Exercise 26.2In the previous section, we completed a discussion on components of a vector. In this section, we will see vector joining two points. Later in this section, we will see section formula also.
Vector joining two points
This can be explained in 6 steps:
1. In fig.26.22 below, P1 and P2 are any two points in space. We want $\small{\vec{P_1 P_2}}$ in component form.
 |
| Fig.26.22 |
2. Consider the three vectors $\small{\vec{OP_1},~\vec{OP_2}~\vec{P_1 P_2}}$.

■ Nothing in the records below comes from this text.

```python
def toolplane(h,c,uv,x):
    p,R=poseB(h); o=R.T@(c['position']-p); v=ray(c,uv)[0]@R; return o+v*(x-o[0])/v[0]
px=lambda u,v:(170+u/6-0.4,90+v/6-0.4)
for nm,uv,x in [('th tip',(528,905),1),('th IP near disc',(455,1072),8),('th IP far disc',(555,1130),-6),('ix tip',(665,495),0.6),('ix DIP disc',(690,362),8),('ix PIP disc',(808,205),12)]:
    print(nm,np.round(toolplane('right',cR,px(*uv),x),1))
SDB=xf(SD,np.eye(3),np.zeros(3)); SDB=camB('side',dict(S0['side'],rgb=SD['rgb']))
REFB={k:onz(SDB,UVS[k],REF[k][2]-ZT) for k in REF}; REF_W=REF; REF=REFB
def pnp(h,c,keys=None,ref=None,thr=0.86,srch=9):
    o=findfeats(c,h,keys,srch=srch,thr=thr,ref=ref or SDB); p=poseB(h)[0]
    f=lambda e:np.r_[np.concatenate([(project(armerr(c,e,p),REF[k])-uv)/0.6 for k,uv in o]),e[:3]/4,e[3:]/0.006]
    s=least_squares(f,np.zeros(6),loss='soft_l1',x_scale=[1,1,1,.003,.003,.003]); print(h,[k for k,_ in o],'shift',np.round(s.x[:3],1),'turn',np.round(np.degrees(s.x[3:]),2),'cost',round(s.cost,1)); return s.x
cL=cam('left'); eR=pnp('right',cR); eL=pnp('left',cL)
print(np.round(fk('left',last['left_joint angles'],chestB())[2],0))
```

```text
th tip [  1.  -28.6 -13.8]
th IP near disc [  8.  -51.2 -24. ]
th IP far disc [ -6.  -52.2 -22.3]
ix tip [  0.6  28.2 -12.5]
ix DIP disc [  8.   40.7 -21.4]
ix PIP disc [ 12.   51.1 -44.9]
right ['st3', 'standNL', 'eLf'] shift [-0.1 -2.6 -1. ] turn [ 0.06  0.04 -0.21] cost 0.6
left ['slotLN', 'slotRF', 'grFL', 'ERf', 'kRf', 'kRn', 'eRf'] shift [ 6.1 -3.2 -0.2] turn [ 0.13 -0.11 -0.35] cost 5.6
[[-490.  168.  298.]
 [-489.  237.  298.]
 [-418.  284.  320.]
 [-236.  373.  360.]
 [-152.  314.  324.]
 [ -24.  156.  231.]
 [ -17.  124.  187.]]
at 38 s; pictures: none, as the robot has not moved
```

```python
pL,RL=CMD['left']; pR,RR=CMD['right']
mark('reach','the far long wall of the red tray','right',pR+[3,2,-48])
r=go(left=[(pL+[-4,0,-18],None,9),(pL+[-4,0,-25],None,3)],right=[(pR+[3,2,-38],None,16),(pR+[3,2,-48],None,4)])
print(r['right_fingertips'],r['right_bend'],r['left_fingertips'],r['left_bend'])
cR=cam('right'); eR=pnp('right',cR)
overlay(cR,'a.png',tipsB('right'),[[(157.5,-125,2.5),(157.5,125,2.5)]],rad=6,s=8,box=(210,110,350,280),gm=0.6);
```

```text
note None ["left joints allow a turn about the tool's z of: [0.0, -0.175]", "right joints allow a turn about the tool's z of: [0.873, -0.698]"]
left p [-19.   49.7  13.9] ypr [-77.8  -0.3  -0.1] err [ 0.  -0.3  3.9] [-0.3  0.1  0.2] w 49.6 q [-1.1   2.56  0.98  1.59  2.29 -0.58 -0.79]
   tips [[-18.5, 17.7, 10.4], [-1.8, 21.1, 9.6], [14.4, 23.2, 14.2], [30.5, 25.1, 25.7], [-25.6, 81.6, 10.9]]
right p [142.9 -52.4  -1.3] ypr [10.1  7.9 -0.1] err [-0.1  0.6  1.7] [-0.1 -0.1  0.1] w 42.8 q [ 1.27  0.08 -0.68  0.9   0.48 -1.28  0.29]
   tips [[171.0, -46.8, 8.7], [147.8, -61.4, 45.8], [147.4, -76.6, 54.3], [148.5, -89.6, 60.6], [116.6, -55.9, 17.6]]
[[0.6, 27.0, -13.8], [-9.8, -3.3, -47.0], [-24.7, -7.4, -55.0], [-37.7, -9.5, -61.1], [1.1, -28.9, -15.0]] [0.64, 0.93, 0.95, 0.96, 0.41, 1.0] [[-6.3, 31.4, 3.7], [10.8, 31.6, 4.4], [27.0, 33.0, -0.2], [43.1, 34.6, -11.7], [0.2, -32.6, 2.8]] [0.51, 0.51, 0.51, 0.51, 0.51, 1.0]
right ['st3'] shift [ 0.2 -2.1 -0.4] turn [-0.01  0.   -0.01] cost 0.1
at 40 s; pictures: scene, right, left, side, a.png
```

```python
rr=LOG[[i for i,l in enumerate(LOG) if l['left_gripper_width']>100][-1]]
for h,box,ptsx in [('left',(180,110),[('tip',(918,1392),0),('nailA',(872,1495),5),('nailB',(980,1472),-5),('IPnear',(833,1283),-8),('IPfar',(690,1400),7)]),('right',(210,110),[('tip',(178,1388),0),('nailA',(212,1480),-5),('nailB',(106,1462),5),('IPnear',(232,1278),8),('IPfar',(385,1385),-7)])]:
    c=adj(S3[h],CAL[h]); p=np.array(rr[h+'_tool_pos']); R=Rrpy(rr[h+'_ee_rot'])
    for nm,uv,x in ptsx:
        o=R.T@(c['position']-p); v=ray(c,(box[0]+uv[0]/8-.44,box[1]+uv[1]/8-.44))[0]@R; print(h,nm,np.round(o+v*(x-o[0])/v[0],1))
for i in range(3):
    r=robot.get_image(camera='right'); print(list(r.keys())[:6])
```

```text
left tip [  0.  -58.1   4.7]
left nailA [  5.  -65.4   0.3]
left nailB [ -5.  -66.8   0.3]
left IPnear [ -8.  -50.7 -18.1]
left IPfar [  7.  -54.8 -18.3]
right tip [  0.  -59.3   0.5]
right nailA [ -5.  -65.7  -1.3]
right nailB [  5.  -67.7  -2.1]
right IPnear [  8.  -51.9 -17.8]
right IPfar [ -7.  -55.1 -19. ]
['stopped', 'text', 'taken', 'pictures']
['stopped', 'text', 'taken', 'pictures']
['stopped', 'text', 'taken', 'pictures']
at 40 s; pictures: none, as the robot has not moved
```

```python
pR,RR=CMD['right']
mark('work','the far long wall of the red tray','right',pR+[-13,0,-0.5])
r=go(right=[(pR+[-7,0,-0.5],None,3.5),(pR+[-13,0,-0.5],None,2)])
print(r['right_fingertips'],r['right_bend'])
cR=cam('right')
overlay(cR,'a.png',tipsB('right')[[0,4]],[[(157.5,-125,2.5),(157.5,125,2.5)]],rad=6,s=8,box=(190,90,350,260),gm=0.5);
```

They form the sides of a triangle.
3. Applying triangle law, we get:
$\small{\begin{array}{ll} {~\color{magenta} 1 } &{{}} &{\vec{OP_1}~+~\vec{P_1 P_2}} & {~=~} &{\vec{OP_2}}
\\ {~\color{magenta} 2 } &{{\Rightarrow}} &{\vec{OP_1}~+~\vec{P_1 P_2}~+~\left(-\vec{OP_1} \right)} & {~=~} &{\vec{OP_2}~+~\left(-\vec{OP_1} \right)}
\\ {~\color{magenta} 3 } &{{\Rightarrow}} &{\vec{P_1 P_2}} & {~=~} &{\vec{OP_2}~-~\vec{OP_1}}
\\ \end{array}}$
◼ Remarks:
2 (magenta color): Here we add the −ve of $\small{\vec{OP_1}}$ on both sides
4. We have the component form of $\small{\vec{OP_1}~\text{and}~\vec{OP_2}}$:
$\small{\vec{OP_1}=x_1\hat{i}+y_1\hat{j}+z_1\hat{k}}$
$\small{\vec{OP_2}=x_2\hat{i}+y_2\hat{j}+z_2\hat{k}}$
5. Therefore:
$\small{\vec{P_1 P_2}=\left(x_2 - x_1 \right)\hat{i}~+~\left(y_2 - y_1 \right)\hat{j}~+~\left(z_2 - z_1 \right)\hat{k}}$
6. We can write the magnitude also:
$\small{\left| \vec{P_1 P_2}\right| = \sqrt{\left(x_2 - x_1 \right)^2 + \left(y_2 - y_1 \right)^2 + \left(z_2 - z_1 \right)^2}}$
Now we will see a solved example.
Solved example 26.28
Find the vector joining the points P(2,3,0) and Q(−1,−2,−4) directed from P to Q
Solution:
• We want the vector directed from P to Q. So P is the initial point and Q is the terminal point.
• Then we can write:
$\small{\begin{array}{ll} {~\color{magenta} 1 } &{{}} &{\vec{PQ}} & {~=~} &{(-1-2)\hat{i}+(-2-3)\hat{j}+(-4-0)\hat{k}}
\\ {~\color{magenta} 2 } &{{\Rightarrow}} &{\vec{PQ}} & {~=~} &{-3\hat{i}-5\hat{j}-4\hat{k}}
\\ \end{array}}$
Section formula
• P and Q are two points in space.
♦ $\small{\vec{OP}}$ is the position vector of P.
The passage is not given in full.